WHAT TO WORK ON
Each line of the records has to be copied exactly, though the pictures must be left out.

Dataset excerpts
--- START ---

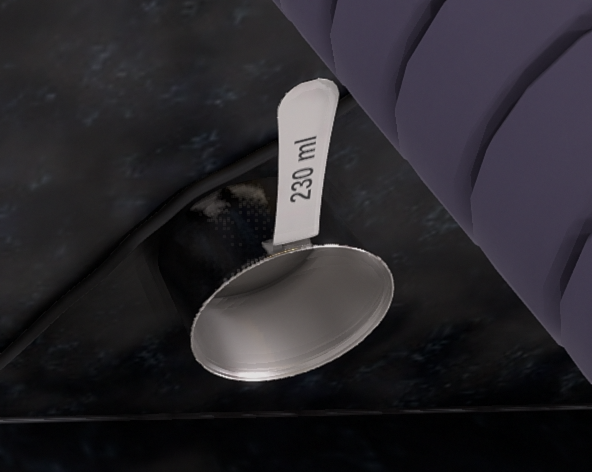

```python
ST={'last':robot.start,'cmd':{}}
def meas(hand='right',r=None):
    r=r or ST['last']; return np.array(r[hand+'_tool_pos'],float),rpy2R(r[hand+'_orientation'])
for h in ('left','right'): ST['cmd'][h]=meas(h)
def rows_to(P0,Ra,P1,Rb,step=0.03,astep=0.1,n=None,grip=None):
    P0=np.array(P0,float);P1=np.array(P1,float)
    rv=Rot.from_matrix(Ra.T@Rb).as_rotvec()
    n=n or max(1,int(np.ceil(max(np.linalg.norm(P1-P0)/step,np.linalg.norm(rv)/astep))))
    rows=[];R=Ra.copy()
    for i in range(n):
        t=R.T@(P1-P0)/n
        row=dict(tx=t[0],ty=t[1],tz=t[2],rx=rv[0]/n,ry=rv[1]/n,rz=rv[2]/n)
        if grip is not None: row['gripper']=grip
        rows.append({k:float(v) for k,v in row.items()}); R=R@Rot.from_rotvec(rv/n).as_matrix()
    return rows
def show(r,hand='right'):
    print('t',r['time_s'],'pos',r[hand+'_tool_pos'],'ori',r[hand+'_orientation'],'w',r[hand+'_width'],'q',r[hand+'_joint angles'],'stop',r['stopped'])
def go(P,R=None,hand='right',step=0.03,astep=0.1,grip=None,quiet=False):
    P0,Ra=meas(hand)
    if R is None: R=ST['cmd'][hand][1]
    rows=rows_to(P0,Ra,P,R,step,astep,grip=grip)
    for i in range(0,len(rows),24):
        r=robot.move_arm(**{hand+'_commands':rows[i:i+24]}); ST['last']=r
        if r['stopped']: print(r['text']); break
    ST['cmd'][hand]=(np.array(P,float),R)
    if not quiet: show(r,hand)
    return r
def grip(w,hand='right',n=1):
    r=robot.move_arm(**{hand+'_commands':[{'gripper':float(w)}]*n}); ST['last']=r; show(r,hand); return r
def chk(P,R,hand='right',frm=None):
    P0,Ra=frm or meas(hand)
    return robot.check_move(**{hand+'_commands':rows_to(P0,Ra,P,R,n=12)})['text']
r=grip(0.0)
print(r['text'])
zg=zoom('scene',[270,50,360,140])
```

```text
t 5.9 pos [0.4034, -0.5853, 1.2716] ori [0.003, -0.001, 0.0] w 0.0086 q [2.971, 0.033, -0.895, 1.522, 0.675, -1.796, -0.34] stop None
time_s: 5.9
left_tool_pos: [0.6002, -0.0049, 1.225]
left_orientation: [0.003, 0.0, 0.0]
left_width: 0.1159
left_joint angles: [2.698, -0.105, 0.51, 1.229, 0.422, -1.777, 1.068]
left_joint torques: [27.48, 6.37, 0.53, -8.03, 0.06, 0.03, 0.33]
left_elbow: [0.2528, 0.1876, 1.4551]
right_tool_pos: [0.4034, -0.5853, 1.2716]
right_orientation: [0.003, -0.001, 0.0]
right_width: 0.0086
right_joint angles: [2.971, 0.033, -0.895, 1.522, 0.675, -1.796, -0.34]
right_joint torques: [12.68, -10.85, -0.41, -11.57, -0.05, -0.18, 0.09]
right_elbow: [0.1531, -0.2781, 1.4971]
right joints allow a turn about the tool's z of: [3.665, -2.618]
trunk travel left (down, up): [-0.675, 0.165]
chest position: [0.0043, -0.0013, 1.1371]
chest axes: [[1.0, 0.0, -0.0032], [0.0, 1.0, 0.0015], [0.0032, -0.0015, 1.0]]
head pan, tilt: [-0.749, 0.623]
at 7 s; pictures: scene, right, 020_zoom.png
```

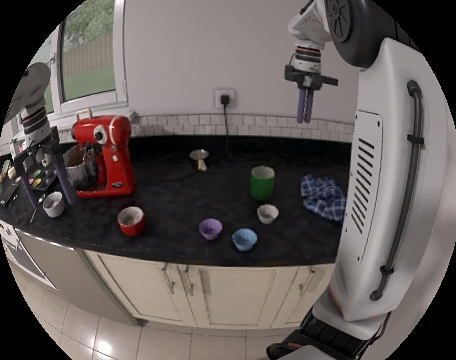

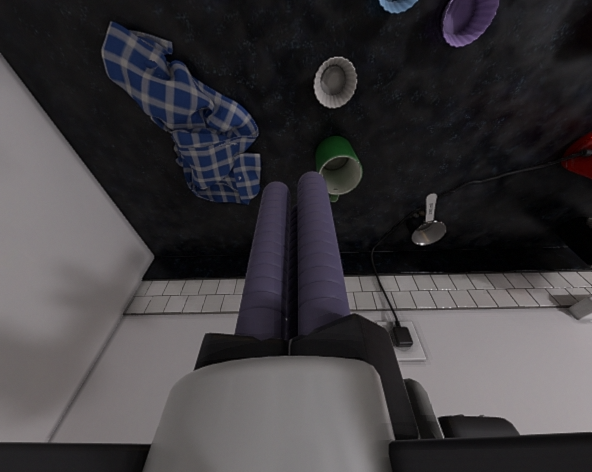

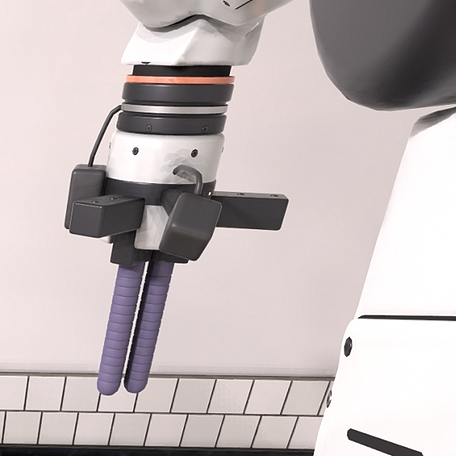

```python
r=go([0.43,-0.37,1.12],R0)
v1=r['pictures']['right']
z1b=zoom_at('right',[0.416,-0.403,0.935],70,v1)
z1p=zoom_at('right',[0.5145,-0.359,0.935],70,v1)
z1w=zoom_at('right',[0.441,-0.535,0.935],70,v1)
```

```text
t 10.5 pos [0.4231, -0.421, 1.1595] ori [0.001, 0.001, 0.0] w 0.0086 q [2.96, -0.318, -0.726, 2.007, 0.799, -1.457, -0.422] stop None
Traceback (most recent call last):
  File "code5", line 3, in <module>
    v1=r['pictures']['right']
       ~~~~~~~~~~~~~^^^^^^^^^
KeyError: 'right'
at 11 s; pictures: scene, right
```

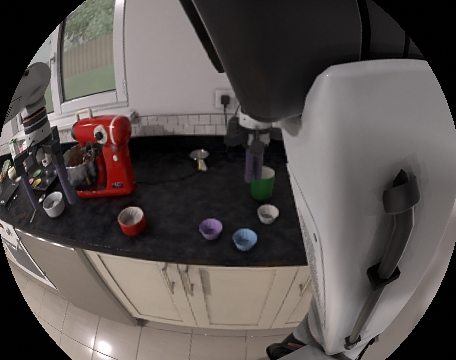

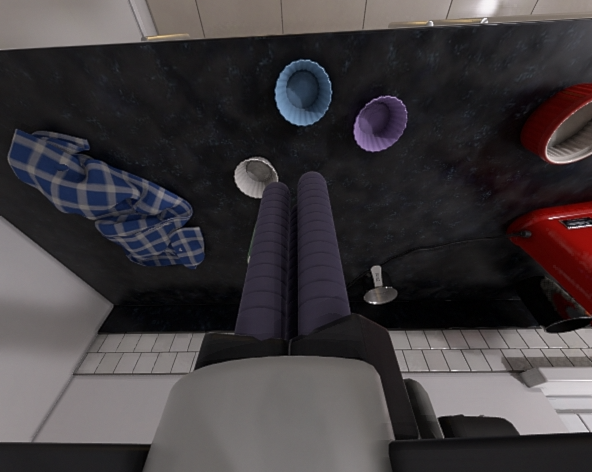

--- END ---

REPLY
```python
ST={'last':robot.start,'cmd':{}}
def meas(hand='right',r=None):
    r=r or ST['last']; return np.array(r[hand+'_tool_pos'],float),rpy2R(r[hand+'_orientation'])
for h in ('left','right'): ST['cmd'][h]=meas(h)
def rows_to(P0,Ra,P1,Rb,step=0.03,astep=0.1,n=None,grip=None):
    P0=np.array(P0,float);P1=np.array(P1,float)
    rv=Rot.from_matrix(Ra.T@Rb).as_rotvec()
    n=n or max(1,int(np.ceil(max(np.linalg.norm(P1-P0)/step,np.linalg.norm(rv)/astep))))
    rows=[];R=Ra.copy()
    for i in range(n):
        t=R.T@(P1-P0)/n
        row=dict(tx=t[0],ty=t[1],tz=t[2],rx=rv[0]/n,ry=rv[1]/n,rz=rv[2]/n)
        if grip is not None: row['gripper']=grip
        rows.append({k:float(v) for k,v in row.items()}); R=R@Rot.from_rotvec(rv/n).as_matrix()
    return rows
def show(r,hand='right'):
    print('t',r['time_s'],'pos',r[hand+'_tool_pos'],'ori',r[hand+'_orientation'],'w',r[hand+'_width'],'q',r[hand+'_joint angles'],'stop',r['stopped'])
def go(P,R=None,hand='right',step=0.03,astep=0.1,grip=None,quiet=False):
    P0,Ra=meas(hand)
    if R is None: R=ST['cmd'][hand][1]
    rows=rows_to(P0,Ra,P,R,step,astep,grip=grip)
    for i in range(0,len(rows),24):
        r=robot.move_arm(**{hand+'_commands':rows[i:i+24]}); ST['last']=r
        if r['stopped']: print(r['text']); break
    ST['cmd'][hand]=(np.array(P,float),R)
    if not quiet: show(r,hand)
    return r
def grip(w,hand='right',n=1):
    r=robot.move_arm(**{hand+'_commands':[{'gripper':float(w)}]*n}); ST['last']=r; show(r,hand); return r
def chk(P,R,hand='right',frm=None):
    P0,Ra=frm or meas(hand)
    return robot.check_move(**{hand+'_commands':rows_to(P0,Ra,P,R,n=12)})['text']
r=grip(0.0)
print(r['text'])
zg=zoom('scene',[270,50,360,140])
```

```text
t 5.9 pos [0.4034, -0.5853, 1.2716] ori [0.003, -0.001, 0.0] w 0.0086 q [2.971, 0.033, -0.895, 1.522, 0.675, -1.796, -0.34] stop None
time_s: 5.9
left_tool_pos: [0.6002, -0.0049, 1.225]
left_orientation: [0.003, 0.0, 0.0]
left_width: 0.1159
left_joint angles: [2.698, -0.105, 0.51, 1.229, 0.422, -1.777, 1.068]
left_joint torques: [27.48, 6.37, 0.53, -8.03, 0.06, 0.03, 0.33]
left_elbow: [0.2528, 0.1876, 1.4551]
right_tool_pos: [0.4034, -0.5853, 1.2716]
right_orientation: [0.003, -0.001, 0.0]
right_width: 0.0086
right_joint angles: [2.971, 0.033, -0.895, 1.522, 0.675, -1.796, -0.34]
right_joint torques: [12.68, -10.85, -0.41, -11.57, -0.05, -0.18, 0.09]
right_elbow: [0.1531, -0.2781, 1.4971]
right joints allow a turn about the tool's z of: [3.665, -2.618]
trunk travel left (down, up): [-0.675, 0.165]
chest position: [0.0043, -0.0013, 1.1371]
chest axes: [[1.0, 0.0, -0.0032], [0.0, 1.0, 0.0015], [0.0032, -0.0015, 1.0]]
head pan, tilt: [-0.749, 0.623]
at 7 s; pictures: scene, right, 020_zoom.png
```




```python
r=go([0.43,-0.37,1.12],R0)
v1=r['pictures']['right']
z1b=zoom_at('right',[0.416,-0.403,0.935],70,v1)
z1p=zoom_at('right',[0.5145,-0.359,0.935],70,v1)
z1w=zoom_at('right',[0.441,-0.535,0.935],70,v1)
```

```text
t 10.5 pos [0.4231, -0.421, 1.1595] ori [0.001, 0.001, 0.0] w 0.0086 q [2.96, -0.318, -0.726, 2.007, 0.799, -1.457, -0.422] stop None
Traceback (most recent call last):
  File "code5", line 3, in <module>
    v1=r['pictures']['right']
       ~~~~~~~~~~~~~^^^^^^^^^
KeyError: 'right'
at 11 s; pictures: scene, right
```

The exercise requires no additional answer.